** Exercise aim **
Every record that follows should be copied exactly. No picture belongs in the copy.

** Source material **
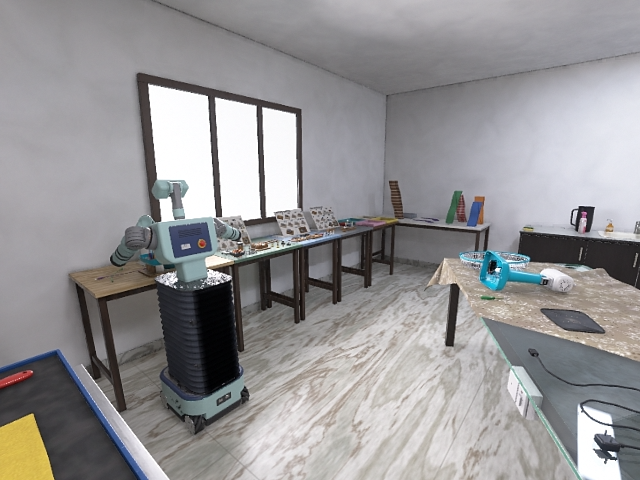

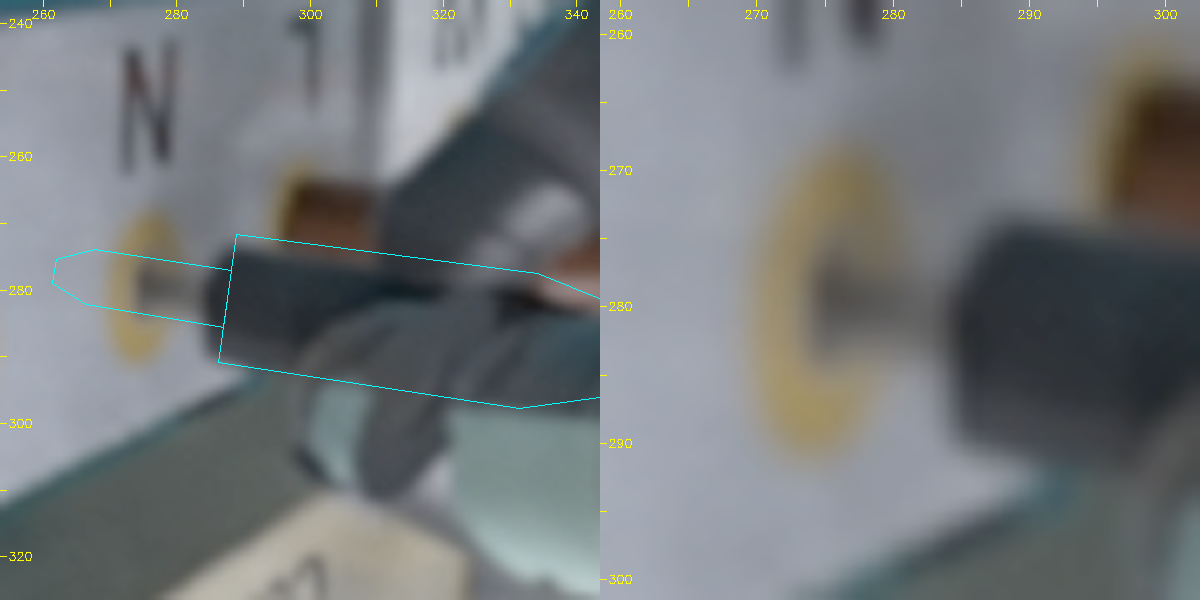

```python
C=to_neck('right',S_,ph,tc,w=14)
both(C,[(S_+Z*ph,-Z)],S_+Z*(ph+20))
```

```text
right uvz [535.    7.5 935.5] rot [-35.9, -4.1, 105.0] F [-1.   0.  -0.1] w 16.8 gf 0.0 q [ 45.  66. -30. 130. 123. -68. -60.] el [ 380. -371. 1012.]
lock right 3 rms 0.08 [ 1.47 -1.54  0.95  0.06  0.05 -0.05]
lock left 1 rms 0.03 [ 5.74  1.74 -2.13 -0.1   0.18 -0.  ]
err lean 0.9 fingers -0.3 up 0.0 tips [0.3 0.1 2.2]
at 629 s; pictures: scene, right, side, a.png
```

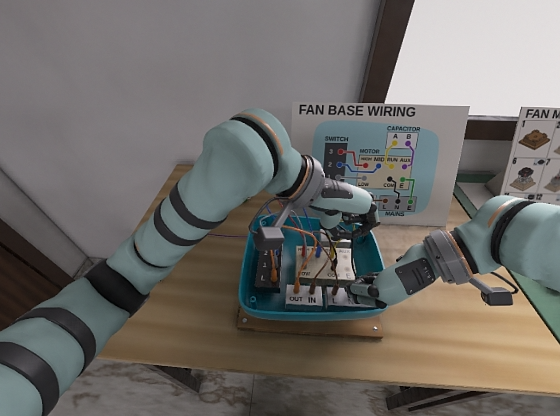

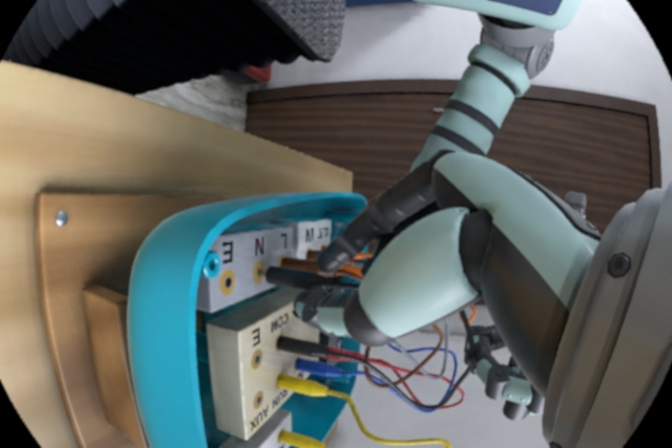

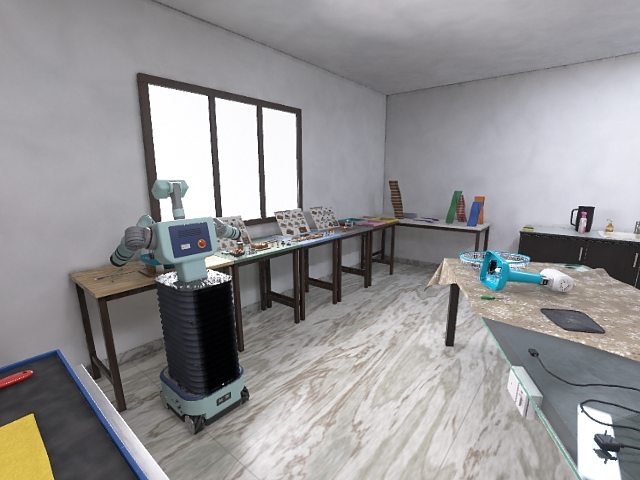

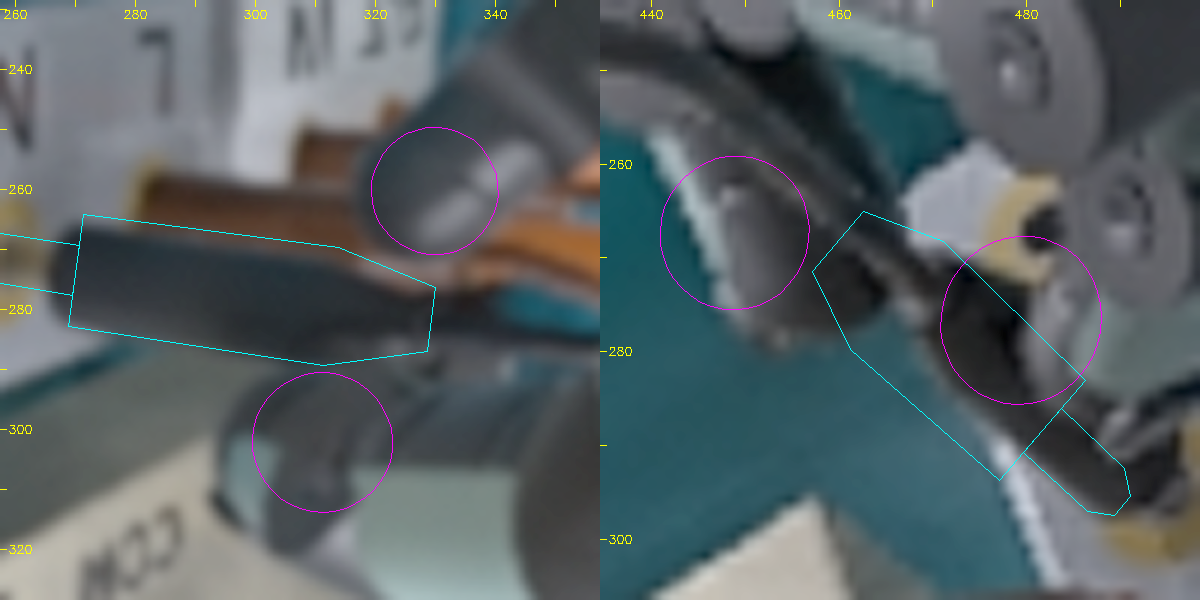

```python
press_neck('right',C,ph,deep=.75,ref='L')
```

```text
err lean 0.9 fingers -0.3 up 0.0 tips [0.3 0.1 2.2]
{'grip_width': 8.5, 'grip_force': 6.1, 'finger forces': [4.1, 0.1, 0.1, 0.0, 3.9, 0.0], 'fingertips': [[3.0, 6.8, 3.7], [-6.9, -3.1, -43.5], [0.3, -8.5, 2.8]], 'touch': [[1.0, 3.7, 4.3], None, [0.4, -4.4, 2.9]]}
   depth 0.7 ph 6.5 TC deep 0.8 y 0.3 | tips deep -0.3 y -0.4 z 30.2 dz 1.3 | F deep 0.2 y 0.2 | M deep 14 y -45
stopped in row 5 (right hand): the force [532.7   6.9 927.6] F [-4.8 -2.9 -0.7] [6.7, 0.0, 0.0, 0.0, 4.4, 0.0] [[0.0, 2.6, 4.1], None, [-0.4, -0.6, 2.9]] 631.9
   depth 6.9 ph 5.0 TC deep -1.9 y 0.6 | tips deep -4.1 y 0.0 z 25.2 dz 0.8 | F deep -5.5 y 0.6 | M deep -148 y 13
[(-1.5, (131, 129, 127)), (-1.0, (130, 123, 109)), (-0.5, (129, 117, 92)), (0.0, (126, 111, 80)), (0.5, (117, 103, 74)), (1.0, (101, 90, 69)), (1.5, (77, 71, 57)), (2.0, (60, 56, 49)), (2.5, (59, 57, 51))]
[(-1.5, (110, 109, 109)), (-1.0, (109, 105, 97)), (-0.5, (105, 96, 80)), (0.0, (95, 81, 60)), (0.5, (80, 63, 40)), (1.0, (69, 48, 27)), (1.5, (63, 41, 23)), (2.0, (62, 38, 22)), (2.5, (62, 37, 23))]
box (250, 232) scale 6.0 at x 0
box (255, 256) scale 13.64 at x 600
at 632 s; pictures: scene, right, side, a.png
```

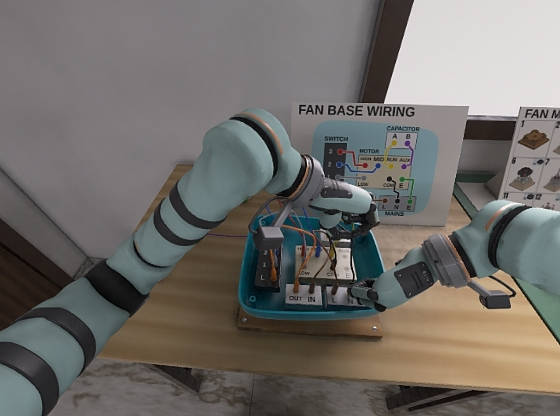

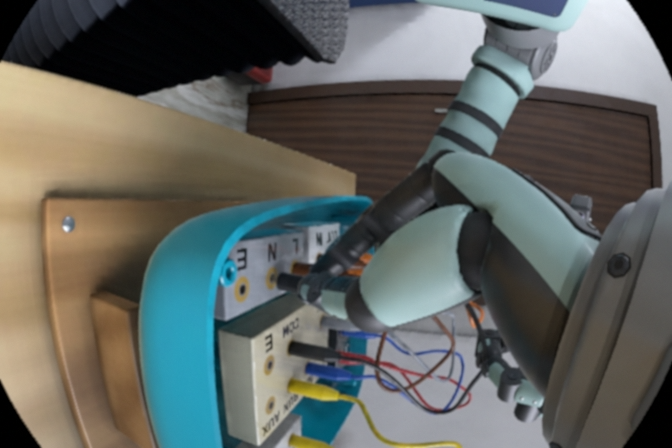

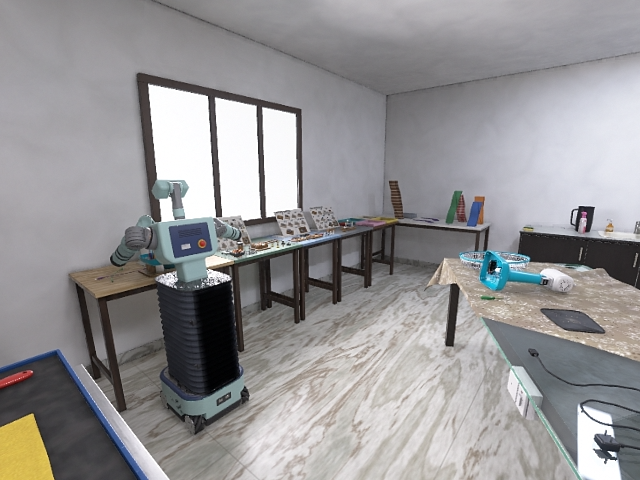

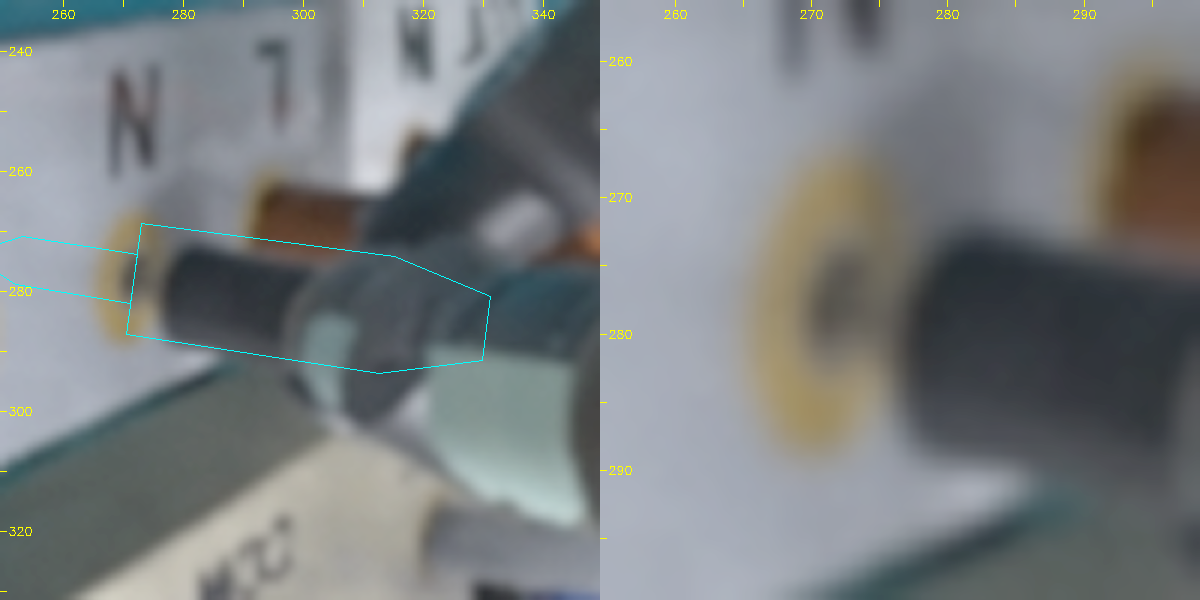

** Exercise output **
```python
C=to_neck('right',S_,ph,tc,w=14)
both(C,[(S_+Z*ph,-Z)],S_+Z*(ph+20))
```

```text
right uvz [535.    7.5 935.5] rot [-35.9, -4.1, 105.0] F [-1.   0.  -0.1] w 16.8 gf 0.0 q [ 45.  66. -30. 130. 123. -68. -60.] el [ 380. -371. 1012.]
lock right 3 rms 0.08 [ 1.47 -1.54  0.95  0.06  0.05 -0.05]
lock left 1 rms 0.03 [ 5.74  1.74 -2.13 -0.1   0.18 -0.  ]
err lean 0.9 fingers -0.3 up 0.0 tips [0.3 0.1 2.2]
at 629 s; pictures: scene, right, side, a.png
```





```python
press_neck('right',C,ph,deep=.75,ref='L')
```

```text
err lean 0.9 fingers -0.3 up 0.0 tips [0.3 0.1 2.2]
{'grip_width': 8.5, 'grip_force': 6.1, 'finger forces': [4.1, 0.1, 0.1, 0.0, 3.9, 0.0], 'fingertips': [[3.0, 6.8, 3.7], [-6.9, -3.1, -43.5], [0.3, -8.5, 2.8]], 'touch': [[1.0, 3.7, 4.3], None, [0.4, -4.4, 2.9]]}
   depth 0.7 ph 6.5 TC deep 0.8 y 0.3 | tips deep -0.3 y -0.4 z 30.2 dz 1.3 | F deep 0.2 y 0.2 | M deep 14 y -45
stopped in row 5 (right hand): the force [532.7   6.9 927.6] F [-4.8 -2.9 -0.7] [6.7, 0.0, 0.0, 0.0, 4.4, 0.0] [[0.0, 2.6, 4.1], None, [-0.4, -0.6, 2.9]] 631.9
   depth 6.9 ph 5.0 TC deep -1.9 y 0.6 | tips deep -4.1 y 0.0 z 25.2 dz 0.8 | F deep -5.5 y 0.6 | M deep -148 y 13
[(-1.5, (131, 129, 127)), (-1.0, (130, 123, 109)), (-0.5, (129, 117, 92)), (0.0, (126, 111, 80)), (0.5, (117, 103, 74)), (1.0, (101, 90, 69)), (1.5, (77, 71, 57)), (2.0, (60, 56, 49)), (2.5, (59, 57, 51))]
[(-1.5, (110, 109, 109)), (-1.0, (109, 105, 97)), (-0.5, (105, 96, 80)), (0.0, (95, 81, 60)), (0.5, (80, 63, 40)), (1.0, (69, 48, 27)), (1.5, (63, 41, 23)), (2.0, (62, 38, 22)), (2.5, (62, 37, 23))]
box (250, 232) scale 6.0 at x 0
box (255, 256) scale 13.64 at x 600
at 632 s; pictures: scene, right, side, a.png
```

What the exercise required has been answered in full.